When I ask De Wet about the museum, he says people don’t really visit it. “It scratches open a lot of wounds,’’ he says. “It’s very small, and it’s not really relevant anymore.’’

For better or for worse, the Afrikaner nationalism espoused by leaders like Verwoerd shaped South Africa. De Wet said his generation wants to break down the barriers erected in the past, and he believes that means abandoning some history. De Wet recognizes that UFS is trying to make a “definite transformation towards integration” and that the institution is encouraging its students to think differently about living in a diverse society.

“If I hadn't come to UFS, I wouldn't have had this opportunity to broaden my horizon and think about it differently. I know that color is not supposed to be an identity,'' he said. “You have to be unified in something else, something bigger that you have in common.''

During his visit to the US, de Wet wrote in an email to a reporter that he was experiencing ``a different perception on diversity here in the USA, not only race as we usually classify it. I am starting to process information, and getting better at listening to others and taking in rather than just jumping to conclusions without thinking them through.’’

De Wet is an optimist who equates pessimism with the past:

“People who are being negative, they’re stuck in the past. They’re stuck in the past. They don’t see that there’s a possibility for change.

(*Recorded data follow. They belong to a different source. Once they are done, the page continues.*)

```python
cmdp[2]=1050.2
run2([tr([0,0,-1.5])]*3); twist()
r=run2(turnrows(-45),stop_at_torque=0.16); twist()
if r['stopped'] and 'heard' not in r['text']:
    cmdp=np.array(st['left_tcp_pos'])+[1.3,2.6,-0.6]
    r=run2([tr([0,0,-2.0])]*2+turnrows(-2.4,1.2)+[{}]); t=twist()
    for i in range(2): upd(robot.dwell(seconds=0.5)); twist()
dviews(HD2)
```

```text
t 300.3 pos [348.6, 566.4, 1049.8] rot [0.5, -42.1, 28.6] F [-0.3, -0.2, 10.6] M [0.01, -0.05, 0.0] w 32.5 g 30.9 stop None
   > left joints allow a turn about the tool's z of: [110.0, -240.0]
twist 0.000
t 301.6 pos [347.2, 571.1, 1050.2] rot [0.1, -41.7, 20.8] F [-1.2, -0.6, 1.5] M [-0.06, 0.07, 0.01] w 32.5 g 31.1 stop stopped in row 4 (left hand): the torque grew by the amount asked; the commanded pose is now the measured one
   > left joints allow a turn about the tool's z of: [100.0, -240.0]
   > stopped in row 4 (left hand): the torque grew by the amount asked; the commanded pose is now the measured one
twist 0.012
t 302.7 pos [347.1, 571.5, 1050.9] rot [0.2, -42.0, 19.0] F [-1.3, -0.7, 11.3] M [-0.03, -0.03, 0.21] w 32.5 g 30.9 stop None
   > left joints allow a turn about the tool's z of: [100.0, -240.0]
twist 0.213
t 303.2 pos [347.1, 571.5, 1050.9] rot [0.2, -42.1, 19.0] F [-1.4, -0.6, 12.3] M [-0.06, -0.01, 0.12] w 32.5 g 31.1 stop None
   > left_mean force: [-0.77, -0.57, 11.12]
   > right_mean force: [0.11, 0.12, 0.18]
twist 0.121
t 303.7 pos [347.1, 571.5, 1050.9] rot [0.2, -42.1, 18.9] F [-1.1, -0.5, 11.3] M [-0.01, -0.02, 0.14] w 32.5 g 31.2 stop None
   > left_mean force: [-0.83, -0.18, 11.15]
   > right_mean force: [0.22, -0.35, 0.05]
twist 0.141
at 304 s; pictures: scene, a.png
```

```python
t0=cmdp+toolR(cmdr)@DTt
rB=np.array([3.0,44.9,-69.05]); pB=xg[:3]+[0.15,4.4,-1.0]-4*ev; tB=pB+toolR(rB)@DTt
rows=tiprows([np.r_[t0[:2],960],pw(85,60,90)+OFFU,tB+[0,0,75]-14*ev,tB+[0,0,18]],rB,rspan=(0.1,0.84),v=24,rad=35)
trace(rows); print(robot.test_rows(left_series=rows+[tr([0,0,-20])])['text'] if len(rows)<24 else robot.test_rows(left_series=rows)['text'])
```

“They’ve already made up their mind. They don’t want to imagine better. They just let the negative take over everything.’’

“There's noise in their ears. And we have this silence, because we don't let it bother us.''

He and the other South Africans with whom he traveled to Texas are learning to see the world differently, he say. “We can make a huge difference.

“We’re looking at the future.’’

“If you want to move forward, you should stop thinking about the past.’’

Easy to say, but history towers over South Africa’s landscape and is embedded in the names of its people and places. It’s not a room you can leave, switch off the light and shut the door.